In pursuit of my DIY genomics posts, I’ve been playing around with the Galaxy bioinformatics web tools. The team responsible for the South African genomes published the data to Galaxy, and their uploads are easy to get – either to download, or to work with the online Galaxy platform.
Working with a resource like this helps to illustrate both how tremendously useful bioinformatics tools can be, but also how frustrating it can be to figure them out. Some things are a breeze, although others are completely obscure. Documentation for the uploads is skimpy so far – one thing that drove me up the wall is that SNPs are listed by genome, but without indicating genotypes – is the individual a homozygote or a heterozygote? The paper by Schuster and colleagues describes their genotype calling procedure, but the results turn out not to be posted along with their other data. I’m sure they’ll become available as the data are updated, but I did waste some time figuring out how the releases correspond to descriptions in the online supplementary material from the paper.
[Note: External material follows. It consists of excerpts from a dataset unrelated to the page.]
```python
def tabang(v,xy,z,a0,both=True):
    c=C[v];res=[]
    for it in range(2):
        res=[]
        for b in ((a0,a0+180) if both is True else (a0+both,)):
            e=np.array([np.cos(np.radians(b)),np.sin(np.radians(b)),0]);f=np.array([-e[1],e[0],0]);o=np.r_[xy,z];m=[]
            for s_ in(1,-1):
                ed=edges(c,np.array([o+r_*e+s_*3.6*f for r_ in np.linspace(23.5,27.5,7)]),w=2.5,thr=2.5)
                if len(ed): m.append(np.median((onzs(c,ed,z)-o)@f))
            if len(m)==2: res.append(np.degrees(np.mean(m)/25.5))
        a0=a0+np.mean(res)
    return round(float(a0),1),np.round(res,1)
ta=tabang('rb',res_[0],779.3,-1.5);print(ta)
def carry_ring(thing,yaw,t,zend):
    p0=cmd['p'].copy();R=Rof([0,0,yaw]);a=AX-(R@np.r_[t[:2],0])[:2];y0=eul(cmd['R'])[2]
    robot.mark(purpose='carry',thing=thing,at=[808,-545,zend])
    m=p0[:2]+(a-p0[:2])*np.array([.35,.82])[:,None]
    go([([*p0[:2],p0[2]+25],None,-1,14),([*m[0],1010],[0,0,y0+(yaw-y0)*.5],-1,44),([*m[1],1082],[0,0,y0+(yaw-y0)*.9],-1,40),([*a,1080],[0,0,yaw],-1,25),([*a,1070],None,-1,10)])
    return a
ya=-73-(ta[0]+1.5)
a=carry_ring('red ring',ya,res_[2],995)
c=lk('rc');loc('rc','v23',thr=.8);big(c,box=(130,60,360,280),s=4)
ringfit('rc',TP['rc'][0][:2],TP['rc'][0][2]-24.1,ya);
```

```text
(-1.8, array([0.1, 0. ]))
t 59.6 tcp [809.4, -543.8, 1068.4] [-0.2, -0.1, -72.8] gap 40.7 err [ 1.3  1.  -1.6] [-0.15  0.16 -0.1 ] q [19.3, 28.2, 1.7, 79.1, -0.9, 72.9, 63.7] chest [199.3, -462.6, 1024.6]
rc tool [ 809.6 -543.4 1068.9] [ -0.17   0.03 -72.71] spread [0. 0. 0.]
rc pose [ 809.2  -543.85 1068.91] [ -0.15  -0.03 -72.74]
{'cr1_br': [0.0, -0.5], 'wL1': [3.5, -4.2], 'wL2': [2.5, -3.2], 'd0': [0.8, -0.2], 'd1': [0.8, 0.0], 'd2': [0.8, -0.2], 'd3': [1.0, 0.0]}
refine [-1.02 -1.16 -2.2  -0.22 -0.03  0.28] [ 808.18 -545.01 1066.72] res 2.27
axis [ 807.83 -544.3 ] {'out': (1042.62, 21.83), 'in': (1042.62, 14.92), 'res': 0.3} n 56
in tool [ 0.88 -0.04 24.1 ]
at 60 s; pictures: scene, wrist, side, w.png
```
Despite occasional frustrations, we seem to be heading in the direction of all-in-one online bioinformatics toolkits. Galaxy, for example, lists several advantages on a promo page. A couple of entries:
Now your results are reproducible! | When publishing results, replace the data were analyzed using a collection of in-house scripts with a URL pointing to Galaxys history. Your reviewers will have no further questions. Thats reproducible genomics!
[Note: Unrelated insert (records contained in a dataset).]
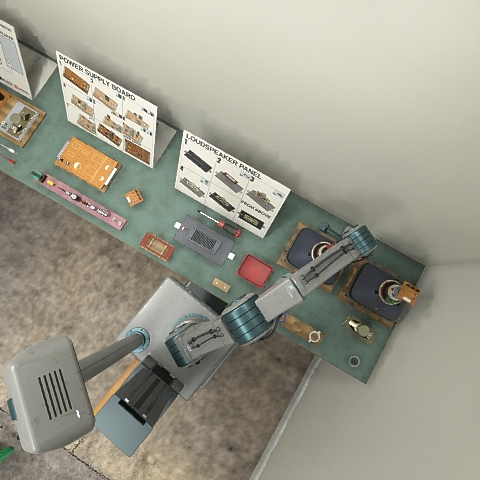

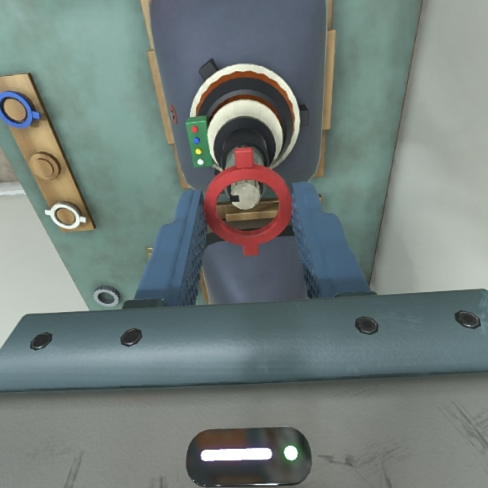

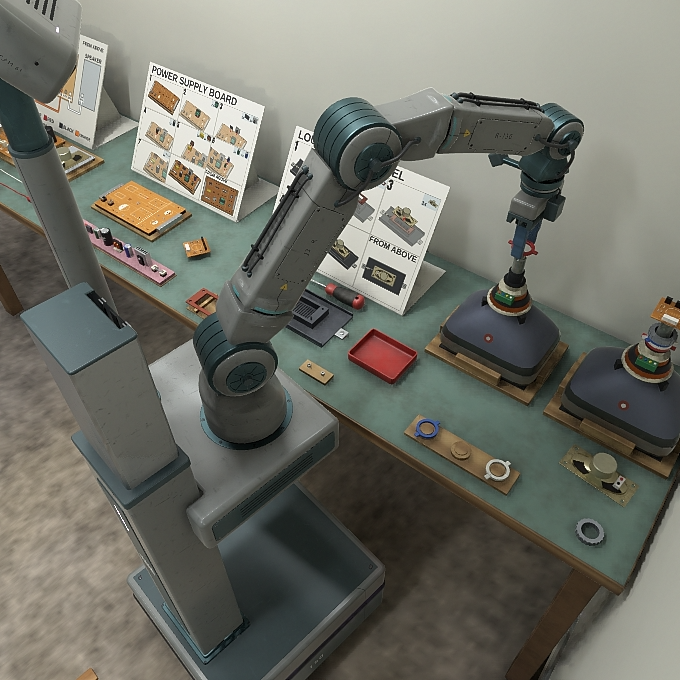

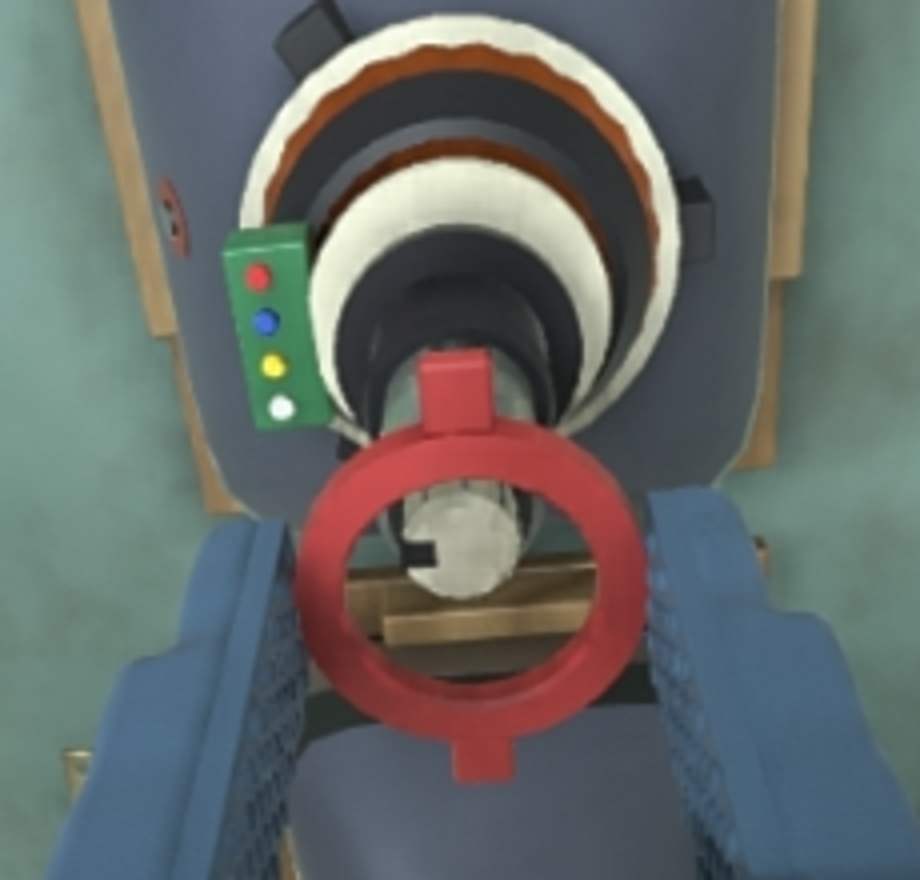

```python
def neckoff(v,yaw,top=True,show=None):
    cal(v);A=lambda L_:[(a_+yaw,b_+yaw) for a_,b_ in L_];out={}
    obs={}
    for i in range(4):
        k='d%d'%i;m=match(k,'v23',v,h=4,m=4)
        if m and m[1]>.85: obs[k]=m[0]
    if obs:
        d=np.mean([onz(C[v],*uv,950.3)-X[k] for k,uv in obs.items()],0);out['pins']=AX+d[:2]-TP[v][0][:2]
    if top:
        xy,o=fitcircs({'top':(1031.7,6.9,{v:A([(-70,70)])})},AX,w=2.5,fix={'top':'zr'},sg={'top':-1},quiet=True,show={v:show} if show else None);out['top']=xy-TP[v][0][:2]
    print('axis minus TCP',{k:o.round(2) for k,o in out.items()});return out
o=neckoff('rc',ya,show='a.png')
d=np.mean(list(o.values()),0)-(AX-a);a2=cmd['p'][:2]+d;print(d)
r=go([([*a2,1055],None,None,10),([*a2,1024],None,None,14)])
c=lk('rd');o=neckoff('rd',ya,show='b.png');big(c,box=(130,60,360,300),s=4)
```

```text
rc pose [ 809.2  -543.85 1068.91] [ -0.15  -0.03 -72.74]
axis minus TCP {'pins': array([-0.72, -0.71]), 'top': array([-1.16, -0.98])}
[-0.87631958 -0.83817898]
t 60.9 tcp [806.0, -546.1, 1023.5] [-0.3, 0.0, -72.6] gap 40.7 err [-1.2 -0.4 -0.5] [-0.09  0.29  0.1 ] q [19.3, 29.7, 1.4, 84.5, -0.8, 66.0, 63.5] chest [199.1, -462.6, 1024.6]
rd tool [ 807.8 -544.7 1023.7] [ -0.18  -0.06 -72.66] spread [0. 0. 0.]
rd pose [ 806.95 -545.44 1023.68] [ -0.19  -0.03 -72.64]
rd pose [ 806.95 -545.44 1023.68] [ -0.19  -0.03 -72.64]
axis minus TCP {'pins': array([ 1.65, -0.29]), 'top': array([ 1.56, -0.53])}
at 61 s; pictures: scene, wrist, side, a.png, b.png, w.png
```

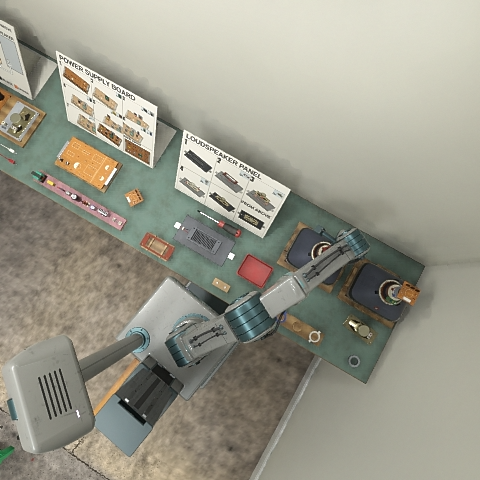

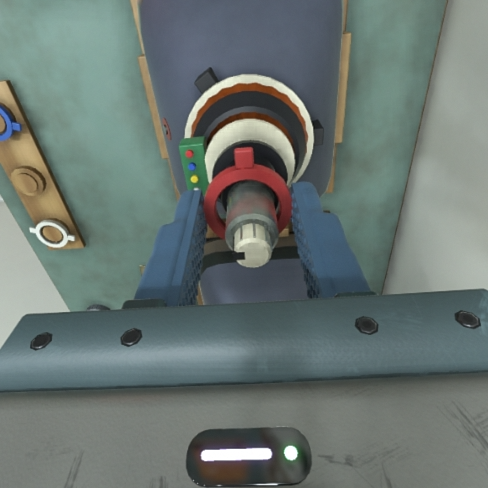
No tools for new datatypes | Some datatypes generated by high throughput genomics are so new that there are no tools to analyze them. For example, how do you extract sequences of coding exons from the latest 28-way alignments of vertebrate genomes or analyze quality scores from 454/Solexa/SOLiD? With Galaxy.
I live at the mathematical end of this stuff. I work with models of populations and assume that sequences are known, you know, as if we looked at them and read off the ACGT’s. But in reality, a lot of complexity lies between models and the biochemistry. Going from sequencing reads to genomes, and aligned genomes, involves a lot of analysis. Many of the details differ entirely between different sequencing platforms. As we continue to move toward whole-genome analyses of populations and other species, it’s really important to have an abstraction that allows for different underlying sequencing models, while allowing replication of the population genetics modeling.
The disadvantage of a single widely used tool is that it can limit creativity and lock people into a certain way of processing data. Locked-in assumptions sometimes lead to wrong conclusions – as we’ve seen in human genetics many times over the years. But the advantage is that it allows everybody access to the same methods and data, so that results can be replicated and augmented with new observations.